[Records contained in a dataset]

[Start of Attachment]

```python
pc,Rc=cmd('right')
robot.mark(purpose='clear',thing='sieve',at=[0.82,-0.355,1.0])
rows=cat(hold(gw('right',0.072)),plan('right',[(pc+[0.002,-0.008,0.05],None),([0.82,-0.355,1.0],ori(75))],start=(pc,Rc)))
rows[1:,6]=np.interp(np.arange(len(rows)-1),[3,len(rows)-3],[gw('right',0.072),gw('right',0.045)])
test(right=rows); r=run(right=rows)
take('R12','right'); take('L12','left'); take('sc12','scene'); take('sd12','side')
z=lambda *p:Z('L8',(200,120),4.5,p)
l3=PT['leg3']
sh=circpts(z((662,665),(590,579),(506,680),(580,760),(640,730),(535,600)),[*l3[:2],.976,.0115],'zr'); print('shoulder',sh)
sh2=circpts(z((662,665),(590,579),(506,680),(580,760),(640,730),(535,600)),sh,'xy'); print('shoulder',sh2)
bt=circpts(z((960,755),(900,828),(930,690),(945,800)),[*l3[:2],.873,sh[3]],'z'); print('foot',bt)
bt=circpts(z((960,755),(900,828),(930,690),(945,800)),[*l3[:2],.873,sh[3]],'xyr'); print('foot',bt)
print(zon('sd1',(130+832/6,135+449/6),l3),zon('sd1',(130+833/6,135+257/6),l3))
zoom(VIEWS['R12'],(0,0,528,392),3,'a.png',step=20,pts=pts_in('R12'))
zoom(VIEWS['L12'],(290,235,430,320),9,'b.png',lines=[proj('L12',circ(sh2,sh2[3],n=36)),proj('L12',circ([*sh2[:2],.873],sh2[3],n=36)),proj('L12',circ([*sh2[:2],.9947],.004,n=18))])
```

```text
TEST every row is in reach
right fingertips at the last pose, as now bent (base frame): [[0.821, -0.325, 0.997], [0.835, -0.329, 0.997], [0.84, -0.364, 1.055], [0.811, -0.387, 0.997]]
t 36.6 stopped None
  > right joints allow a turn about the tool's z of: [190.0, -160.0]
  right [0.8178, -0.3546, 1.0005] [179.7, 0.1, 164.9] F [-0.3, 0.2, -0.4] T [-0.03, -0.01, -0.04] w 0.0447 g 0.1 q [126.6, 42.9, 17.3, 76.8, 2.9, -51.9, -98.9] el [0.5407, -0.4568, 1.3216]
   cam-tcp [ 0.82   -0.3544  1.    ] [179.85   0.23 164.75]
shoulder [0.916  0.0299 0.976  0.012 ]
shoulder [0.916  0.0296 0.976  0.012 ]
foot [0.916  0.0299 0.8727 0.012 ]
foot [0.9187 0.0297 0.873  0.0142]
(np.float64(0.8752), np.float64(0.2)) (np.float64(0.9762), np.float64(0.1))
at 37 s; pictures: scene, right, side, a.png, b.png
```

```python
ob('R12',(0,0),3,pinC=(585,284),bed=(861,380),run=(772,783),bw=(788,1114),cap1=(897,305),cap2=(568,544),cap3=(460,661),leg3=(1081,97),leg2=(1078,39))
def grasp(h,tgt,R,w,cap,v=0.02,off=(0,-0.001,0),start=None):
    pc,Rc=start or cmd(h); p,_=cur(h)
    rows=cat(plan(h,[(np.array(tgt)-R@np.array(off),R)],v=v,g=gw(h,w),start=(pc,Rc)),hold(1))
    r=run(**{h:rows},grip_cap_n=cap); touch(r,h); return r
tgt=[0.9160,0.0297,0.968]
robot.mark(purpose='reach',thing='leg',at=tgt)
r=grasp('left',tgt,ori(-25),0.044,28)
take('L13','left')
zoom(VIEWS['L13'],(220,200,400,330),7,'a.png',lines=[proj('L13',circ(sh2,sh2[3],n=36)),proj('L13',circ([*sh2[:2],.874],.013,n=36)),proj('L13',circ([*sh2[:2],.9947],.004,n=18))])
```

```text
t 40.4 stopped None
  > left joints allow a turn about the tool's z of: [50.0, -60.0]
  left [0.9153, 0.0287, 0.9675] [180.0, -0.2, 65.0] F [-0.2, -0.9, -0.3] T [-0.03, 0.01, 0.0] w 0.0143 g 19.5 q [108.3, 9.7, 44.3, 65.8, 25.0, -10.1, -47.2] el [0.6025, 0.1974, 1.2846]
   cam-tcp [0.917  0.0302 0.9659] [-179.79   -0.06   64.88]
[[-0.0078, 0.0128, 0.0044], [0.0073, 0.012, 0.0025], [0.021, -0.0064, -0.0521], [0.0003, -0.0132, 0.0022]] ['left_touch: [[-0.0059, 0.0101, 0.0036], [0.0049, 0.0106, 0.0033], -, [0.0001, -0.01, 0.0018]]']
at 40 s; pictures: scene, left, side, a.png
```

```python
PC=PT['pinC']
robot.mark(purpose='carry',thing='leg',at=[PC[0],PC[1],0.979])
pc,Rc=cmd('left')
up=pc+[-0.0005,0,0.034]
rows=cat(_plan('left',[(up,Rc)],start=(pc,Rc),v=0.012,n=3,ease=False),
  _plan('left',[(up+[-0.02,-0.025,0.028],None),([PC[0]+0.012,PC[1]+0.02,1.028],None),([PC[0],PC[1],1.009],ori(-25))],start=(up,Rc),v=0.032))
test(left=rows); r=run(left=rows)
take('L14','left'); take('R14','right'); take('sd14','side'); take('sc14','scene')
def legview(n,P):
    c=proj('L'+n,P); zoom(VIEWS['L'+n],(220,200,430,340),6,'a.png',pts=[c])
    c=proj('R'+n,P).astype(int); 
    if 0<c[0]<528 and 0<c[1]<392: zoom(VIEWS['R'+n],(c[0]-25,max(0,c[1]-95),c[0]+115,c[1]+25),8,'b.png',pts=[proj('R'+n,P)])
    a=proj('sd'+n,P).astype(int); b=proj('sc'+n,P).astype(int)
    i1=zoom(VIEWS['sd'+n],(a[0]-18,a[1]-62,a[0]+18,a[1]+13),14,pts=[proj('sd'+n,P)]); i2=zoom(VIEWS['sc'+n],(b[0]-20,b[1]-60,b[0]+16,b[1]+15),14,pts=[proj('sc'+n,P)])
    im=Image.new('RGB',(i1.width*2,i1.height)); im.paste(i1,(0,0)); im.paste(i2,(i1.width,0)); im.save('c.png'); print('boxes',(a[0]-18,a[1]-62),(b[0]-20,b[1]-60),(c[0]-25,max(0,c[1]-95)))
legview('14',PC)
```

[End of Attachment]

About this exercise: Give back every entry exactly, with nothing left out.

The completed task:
```python
pc,Rc=cmd('right')
robot.mark(purpose='clear',thing='sieve',at=[0.82,-0.355,1.0])
rows=cat(hold(gw('right',0.072)),plan('right',[(pc+[0.002,-0.008,0.05],None),([0.82,-0.355,1.0],ori(75))],start=(pc,Rc)))
rows[1:,6]=np.interp(np.arange(len(rows)-1),[3,len(rows)-3],[gw('right',0.072),gw('right',0.045)])
test(right=rows); r=run(right=rows)
take('R12','right'); take('L12','left'); take('sc12','scene'); take('sd12','side')
z=lambda *p:Z('L8',(200,120),4.5,p)
l3=PT['leg3']
sh=circpts(z((662,665),(590,579),(506,680),(580,760),(640,730),(535,600)),[*l3[:2],.976,.0115],'zr'); print('shoulder',sh)
sh2=circpts(z((662,665),(590,579),(506,680),(580,760),(640,730),(535,600)),sh,'xy'); print('shoulder',sh2)
bt=circpts(z((960,755),(900,828),(930,690),(945,800)),[*l3[:2],.873,sh[3]],'z'); print('foot',bt)
bt=circpts(z((960,755),(900,828),(930,690),(945,800)),[*l3[:2],.873,sh[3]],'xyr'); print('foot',bt)
print(zon('sd1',(130+832/6,135+449/6),l3),zon('sd1',(130+833/6,135+257/6),l3))
zoom(VIEWS['R12'],(0,0,528,392),3,'a.png',step=20,pts=pts_in('R12'))
zoom(VIEWS['L12'],(290,235,430,320),9,'b.png',lines=[proj('L12',circ(sh2,sh2[3],n=36)),proj('L12',circ([*sh2[:2],.873],sh2[3],n=36)),proj('L12',circ([*sh2[:2],.9947],.004,n=18))])
```

```text
TEST every row is in reach
right fingertips at the last pose, as now bent (base frame): [[0.821, -0.325, 0.997], [0.835, -0.329, 0.997], [0.84, -0.364, 1.055], [0.811, -0.387, 0.997]]
t 36.6 stopped None
  > right joints allow a turn about the tool's z of: [190.0, -160.0]
  right [0.8178, -0.3546, 1.0005] [179.7, 0.1, 164.9] F [-0.3, 0.2, -0.4] T [-0.03, -0.01, -0.04] w 0.0447 g 0.1 q [126.6, 42.9, 17.3, 76.8, 2.9, -51.9, -98.9] el [0.5407, -0.4568, 1.3216]
   cam-tcp [ 0.82   -0.3544  1.    ] [179.85   0.23 164.75]
shoulder [0.916  0.0299 0.976  0.012 ]
shoulder [0.916  0.0296 0.976  0.012 ]
foot [0.916  0.0299 0.8727 0.012 ]
foot [0.9187 0.0297 0.873  0.0142]
(np.float64(0.8752), np.float64(0.2)) (np.float64(0.9762), np.float64(0.1))
at 37 s; pictures: scene, right, side, a.png, b.png
```

```python
ob('R12',(0,0),3,pinC=(585,284),bed=(861,380),run=(772,783),bw=(788,1114),cap1=(897,305),cap2=(568,544),cap3=(460,661),leg3=(1081,97),leg2=(1078,39))
def grasp(h,tgt,R,w,cap,v=0.02,off=(0,-0.001,0),start=None):
    pc,Rc=start or cmd(h); p,_=cur(h)
    rows=cat(plan(h,[(np.array(tgt)-R@np.array(off),R)],v=v,g=gw(h,w),start=(pc,Rc)),hold(1))
    r=run(**{h:rows},grip_cap_n=cap); touch(r,h); return r
tgt=[0.9160,0.0297,0.968]
robot.mark(purpose='reach',thing='leg',at=tgt)
r=grasp('left',tgt,ori(-25),0.044,28)
take('L13','left')
zoom(VIEWS['L13'],(220,200,400,330),7,'a.png',lines=[proj('L13',circ(sh2,sh2[3],n=36)),proj('L13',circ([*sh2[:2],.874],.013,n=36)),proj('L13',circ([*sh2[:2],.9947],.004,n=18))])
```

```text
t 40.4 stopped None
  > left joints allow a turn about the tool's z of: [50.0, -60.0]
  left [0.9153, 0.0287, 0.9675] [180.0, -0.2, 65.0] F [-0.2, -0.9, -0.3] T [-0.03, 0.01, 0.0] w 0.0143 g 19.5 q [108.3, 9.7, 44.3, 65.8, 25.0, -10.1, -47.2] el [0.6025, 0.1974, 1.2846]
   cam-tcp [0.917  0.0302 0.9659] [-179.79   -0.06   64.88]
[[-0.0078, 0.0128, 0.0044], [0.0073, 0.012, 0.0025], [0.021, -0.0064, -0.0521], [0.0003, -0.0132, 0.0022]] ['left_touch: [[-0.0059, 0.0101, 0.0036], [0.0049, 0.0106, 0.0033], -, [0.0001, -0.01, 0.0018]]']
at 40 s; pictures: scene, left, side, a.png
```

```python
PC=PT['pinC']
robot.mark(purpose='carry',thing='leg',at=[PC[0],PC[1],0.979])
pc,Rc=cmd('left')
up=pc+[-0.0005,0,0.034]
rows=cat(_plan('left',[(up,Rc)],start=(pc,Rc),v=0.012,n=3,ease=False),
  _plan('left',[(up+[-0.02,-0.025,0.028],None),([PC[0]+0.012,PC[1]+0.02,1.028],None),([PC[0],PC[1],1.009],ori(-25))],start=(up,Rc),v=0.032))
test(left=rows); r=run(left=rows)
take('L14','left'); take('R14','right'); take('sd14','side'); take('sc14','scene')
def legview(n,P):
    c=proj('L'+n,P); zoom(VIEWS['L'+n],(220,200,430,340),6,'a.png',pts=[c])
    c=proj('R'+n,P).astype(int); 
    if 0<c[0]<528 and 0<c[1]<392: zoom(VIEWS['R'+n],(c[0]-25,max(0,c[1]-95),c[0]+115,c[1]+25),8,'b.png',pts=[proj('R'+n,P)])
    a=proj('sd'+n,P).astype(int); b=proj('sc'+n,P).astype(int)
    i1=zoom(VIEWS['sd'+n],(a[0]-18,a[1]-62,a[0]+18,a[1]+13),14,pts=[proj('sd'+n,P)]); i2=zoom(VIEWS['sc'+n],(b[0]-20,b[1]-60,b[0]+16,b[1]+15),14,pts=[proj('sc'+n,P)])
    im=Image.new('RGB',(i1.width*2,i1.height)); im.paste(i1,(0,0)); im.paste(i2,(i1.width,0)); im.save('c.png'); print('boxes',(a[0]-18,a[1]-62),(b[0]-20,b[1]-60),(c[0]-25,max(0,c[1]-95)))
legview('14',PC)
```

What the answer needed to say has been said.